御門先生は貰った紙袋からたい焼きをつまむ。

「今度の日曜日に家に来なさいな。一応一通りの設備は用意してあるから」

「はい。わかりました」ジィィィ

たい焼きを一つ平らげ、御門先生は新たにもう一つ取り出す。

「それにしても美味しいわね、このたい焼き」

「私のお気に入りですから」ジィィィ

「……あらそう」

ヤミから物凄く凝視されて食べるに食べれない御門先生。

サッ(持っているたい焼きを右にずらす)

ジィィィ(顔は動かさずに目だけで後を追う)

サッ(今度は左にずらす)

ジィィィ(再び目だけが後を追う)

「……」

どうやら御門先生が持っているたい焼きが気になるらしい。

「……このたい焼き、少し量が多いわね。誰か食べてくれないかしら」

「……」パァァァ

「あっ、でも冷蔵庫に入れて明日食べればいいかしら」

「……」ズゥゥゥン

御門先生の言葉に、無表情ながらもあからさまな反応を見せるヤミ。

「ふふふ、冗談よ。貴女も食べる?」

「!?い、いえ。そういう訳には―――」

くぅ〜

「ッ!/////」

ヤミのお腹は正直だった。

「……頂きます」

ヤミは御門先生からたい焼きを一つ貰うとモキュモキュと食べ始めた。

(金色の闇ってこんなキャラだったかしら?前に会った時はもっと刺々しい感じだったけど……)

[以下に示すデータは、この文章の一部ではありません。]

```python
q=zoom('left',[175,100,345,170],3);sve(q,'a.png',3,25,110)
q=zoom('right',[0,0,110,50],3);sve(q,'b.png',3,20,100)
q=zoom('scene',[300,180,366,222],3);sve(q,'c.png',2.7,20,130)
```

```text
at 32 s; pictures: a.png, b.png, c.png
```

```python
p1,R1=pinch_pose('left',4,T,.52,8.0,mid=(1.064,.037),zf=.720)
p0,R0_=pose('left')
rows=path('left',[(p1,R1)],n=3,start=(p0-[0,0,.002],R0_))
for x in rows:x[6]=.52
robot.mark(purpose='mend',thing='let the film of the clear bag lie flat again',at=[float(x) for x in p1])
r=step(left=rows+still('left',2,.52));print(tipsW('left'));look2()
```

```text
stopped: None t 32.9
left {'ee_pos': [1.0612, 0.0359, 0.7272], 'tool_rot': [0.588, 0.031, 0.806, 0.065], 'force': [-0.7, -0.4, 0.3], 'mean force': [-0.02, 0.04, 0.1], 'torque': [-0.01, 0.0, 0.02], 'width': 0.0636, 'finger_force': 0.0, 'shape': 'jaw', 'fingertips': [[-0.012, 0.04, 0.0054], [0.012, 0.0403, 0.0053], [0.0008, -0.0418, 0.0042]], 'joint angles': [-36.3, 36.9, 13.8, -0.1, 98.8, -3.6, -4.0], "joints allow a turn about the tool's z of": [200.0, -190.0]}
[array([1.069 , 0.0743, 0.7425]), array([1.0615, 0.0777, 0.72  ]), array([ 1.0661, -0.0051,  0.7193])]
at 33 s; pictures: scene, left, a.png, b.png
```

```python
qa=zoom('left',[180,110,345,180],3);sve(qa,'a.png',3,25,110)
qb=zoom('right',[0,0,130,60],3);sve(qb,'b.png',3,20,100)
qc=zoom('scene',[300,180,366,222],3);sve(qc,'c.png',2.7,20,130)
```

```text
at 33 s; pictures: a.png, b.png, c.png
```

暫く見ない間に随分と印象が変わったな、と昔を振り替える御門先生。

「これじゃあ、どちらかと言うと『ヤミちゃん』って感じね」

クスクスと笑いながら言った御門先生の言葉を聞いて、ヤミの手が止まる。

「?どうかした?」

「いえ……貴女もプリンセスみたいなことを言うのだと思いまして」

「プリンセス?ああ、ララさんのことね。いつの間に仲良くなったの?」

「別にそんなつもりは……」

照れ隠しなのか、御門先生から目を逸らして再びたい焼きを食べ始めるヤミ。

「そういえば、さっきは流したけど何でこの星に暫く居ることにしたの?」

御門先生がヤミに尋ねる。

「大したことではありません。私的な用事です」

「ふ〜ん…………結城君が理由、かしら?」

御門先生の言葉にピクリと反応するヤミ。

「思った通りね。大方、婚約者候補からの暗殺依頼かしら?」

「……ええ。もっとも、その依頼は白紙に戻りましたが」

隠すことでもない、とヤミは素直に白状する。

「あら?それならどうしてまだ結城君を狙っているの?」

「……私は今まで依頼を失敗したことはありませんでした。だから今回も依頼を完遂する。それだけです」

「ふ〜ん。まっ、そういうことにしておいてあげるわ」

ヤミの返事を聞いた御門先生は満足したのか、ニヤニヤしながらそう答えた。

「……随分と長居してしまいましたね。今日はこの辺りで失礼します」

「はいはい。調子が悪くなったら何時でも来ていいわよ」

それでは、とヤミは頭を下げて保健室を後にした。